Just some musing below...
It is true that times, they are a-changing.

What may seem non-standard today, may become standard tomorrow.
It raises the question of the entire
terminology used by e-book readers. If you look at Marvin, it uses "books" as its basic units. The top item in Marvin's Library organiser is "All my books" (not "All my files"). And no matter how hard I try, I just can't look at a bunch of
short stories, and call them "
books". It's an awful misnomer, isn't it?

They are [EPUB]
files, each containing a story. That's it.
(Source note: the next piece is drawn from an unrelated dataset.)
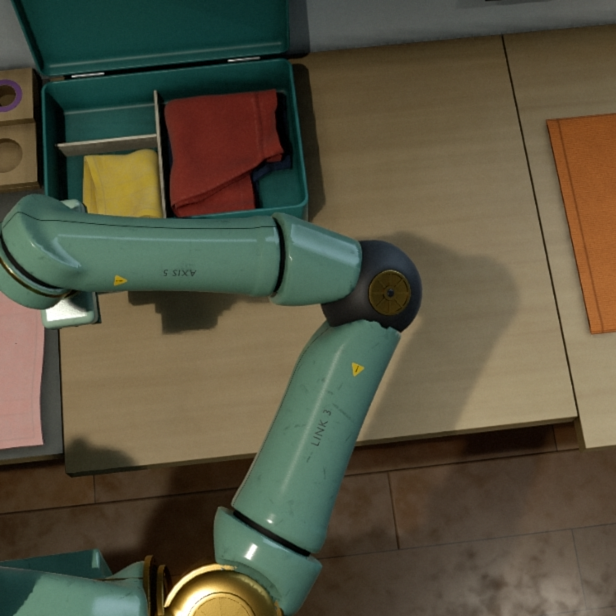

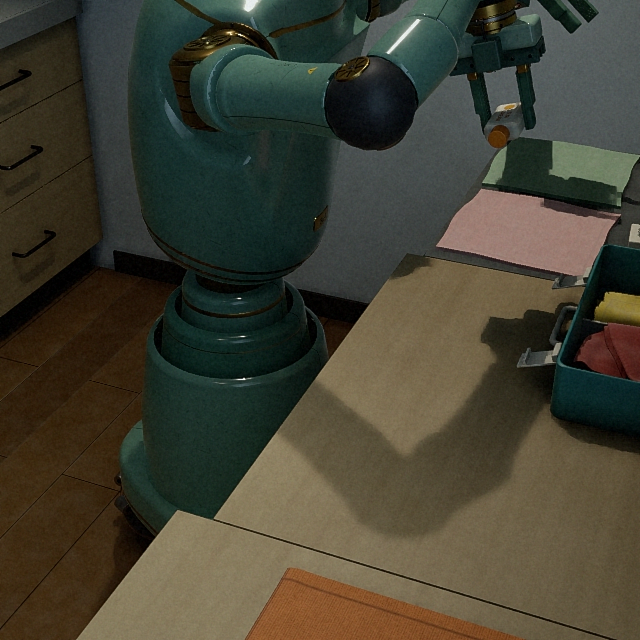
Kindle goes to the opposite extreme, in that if you side-load a non-Amazon book into the Kindle app, it will insist on calling it a
document, not a
book.
As to why I prefer to read anthologies: years fly by like crazy. Even if I lived to be 120 years old, I won't have the time to read all the fine anthologies ever published. So, why should I waste any time on reading
isolated short stories? There's no time to lose... let's get on with all the fine collections/anthologies.
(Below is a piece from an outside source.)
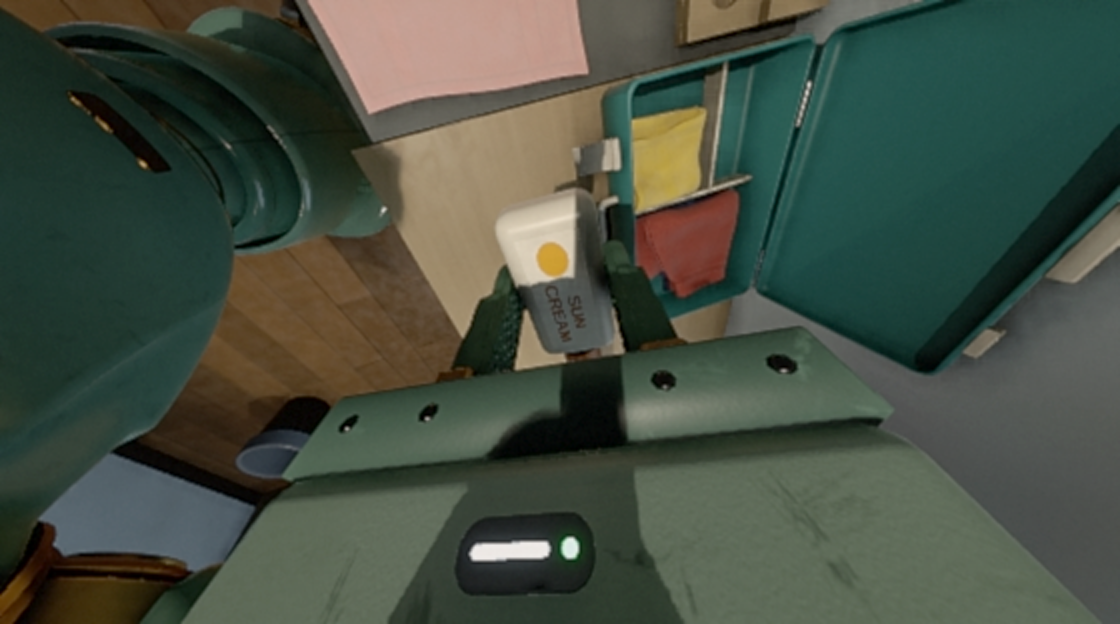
By the way, that's a crucial distinction, to me:
collections and
anthologies. Collections can frequently contain stories by the
same writer, while anthologies typically contain stories by
different writers. I prefer the latter, because it provides for much needed
variety in my reading. Not
too much variety, though -- I limit myself to no more than 3 stories by 3 different writers in a day.
The role of the
editor (compiler) of an anthology is crucial. If he/she is a person of taste, then reading such an anthology is unmitigated joy, story after story. But if an anthology is only compiled
mechanically: "let's include 3 stories from each year/genre/country/writer here, just so that everyone is proportionately represented, regardless of the stories' quality"... then reading such anthologies can be a pain, and selecting individual stories from a site like FeedBooks might indeed be preferable.